Irónicamente, una violación es un acto que no tiene mucho que ver con la sexualidad, salvo en su apariencia. En realidad, mediante su acción, el agresor evita asumir lo que implica su condición de sujeto sexuado en los azares y contingencias de sus encuentros con el otro sexo. En lugar de ello, se asegura del resultado transformando un acto sexual en un ejercicio mecánico, durante el cual introduce algún órgano u objeto físico en cualquier orificio del cuerpo de su víctima, para conseguir una caricatura grotesca del placer sexual.

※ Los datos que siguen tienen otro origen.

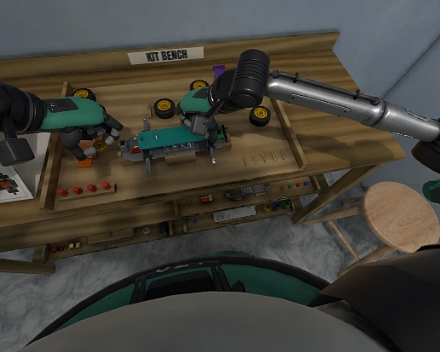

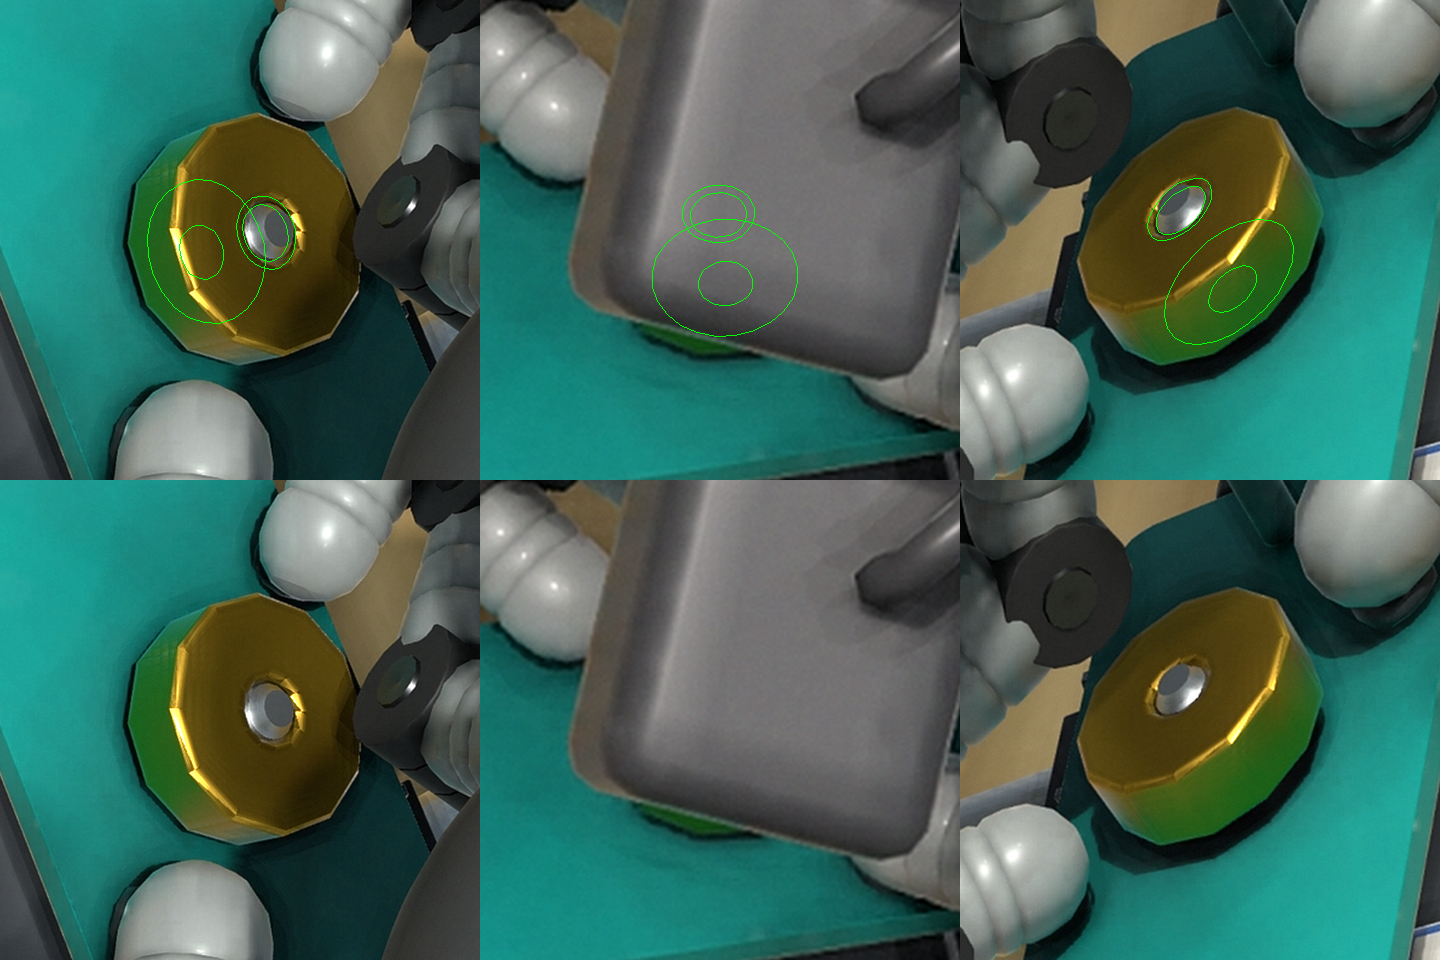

Por eso, no hay duda de que una violación es un acto perverso, incluso si el perpetrador no es un perverso por estructura sino un abusador ocasional.

La revista Vistazo, en su edición 1234 del reciente 31 de enero, le dedica espacio al tema y nos informa que en los últimos cuatro años se han registrado 21.451 denuncias por violación en la Fiscalía de la República del Ecuador. Si a esa cifra restamos aquellos casos de falsas acusaciones, y sumamos aquellos que no se denuncian por diferentes razones, seguramente ese número ascenderá. Esto significa que cada día se cometen -por lo menos- 15 violaciones en nuestro país, en contra de mujeres, adolescentes, niñas, niños y hombres. Es una cantidad insoportable y una realidad espantosa. Al parecer, los crímenes sexuales constituyen un grave y desatendido problema de insalubridad pública, inseguridad ciudadana, incompetencia judicial y patología mental en el Ecuador.

¿Cómo se explica esto? Podríamos sumarnos al coro que argumenta la causalidad en “el patriarcado, el machismo y la hegemonía masculina en el Ecuador”. Una explicación que zanja el asunto de manera cómoda y definitiva sin aportar soluciones. Una explicación que se repite sin cesar y sin pensar, y que debe ser interrogada más allá del activismo de género. Porque en cuanto al patriarcado, es un mito constituyente o una especie en vías de desaparición en Occidente desde hace varias generaciones. Acerca del machismo, podríamos parafrasear a Jacques Lacan (“A madre santa, hijo perverso”), para investigar en la clínica de lo particular la relación frecuente entre machismo y “madrismo”. Y sobre la hegemonía masculina, siendo una realidad imperante, ella no es más que el patético testimonio de la impotencia masculina para asumir la virilidad por otra vía que no sea la del dominio y la explotación de las mujeres.

Algo no anda en el Ecuador y en todo el mundo en las (no)relaciones entre los hombres y las mujeres. Algo no anda desde siempre, y el activismo de género simplifica y esquiva el desafío de las diferencias sexuales bajo la proclama de las igualdades indiscriminadas y la multiplicación (sin cuestionamiento) de los nuevos “géneros” que eluden la asunción de una posición sexuada de los sujetos frente a hombres y mujeres. Algo no anda, y la alternativa no es el “feminismo” de los hombres y mucho menos su “feminización”. Quizás se podría empezar por la “educación sexual” de adultos y padres de familia. Crear espacios para que hombres y mujeres puedan encontrarse e interrogarse sobre los fundamentos de su masculinidad y feminidad, de manera libre y abierta, sin consignas de género, lecciones de anatomía ni aforismos lacanianos.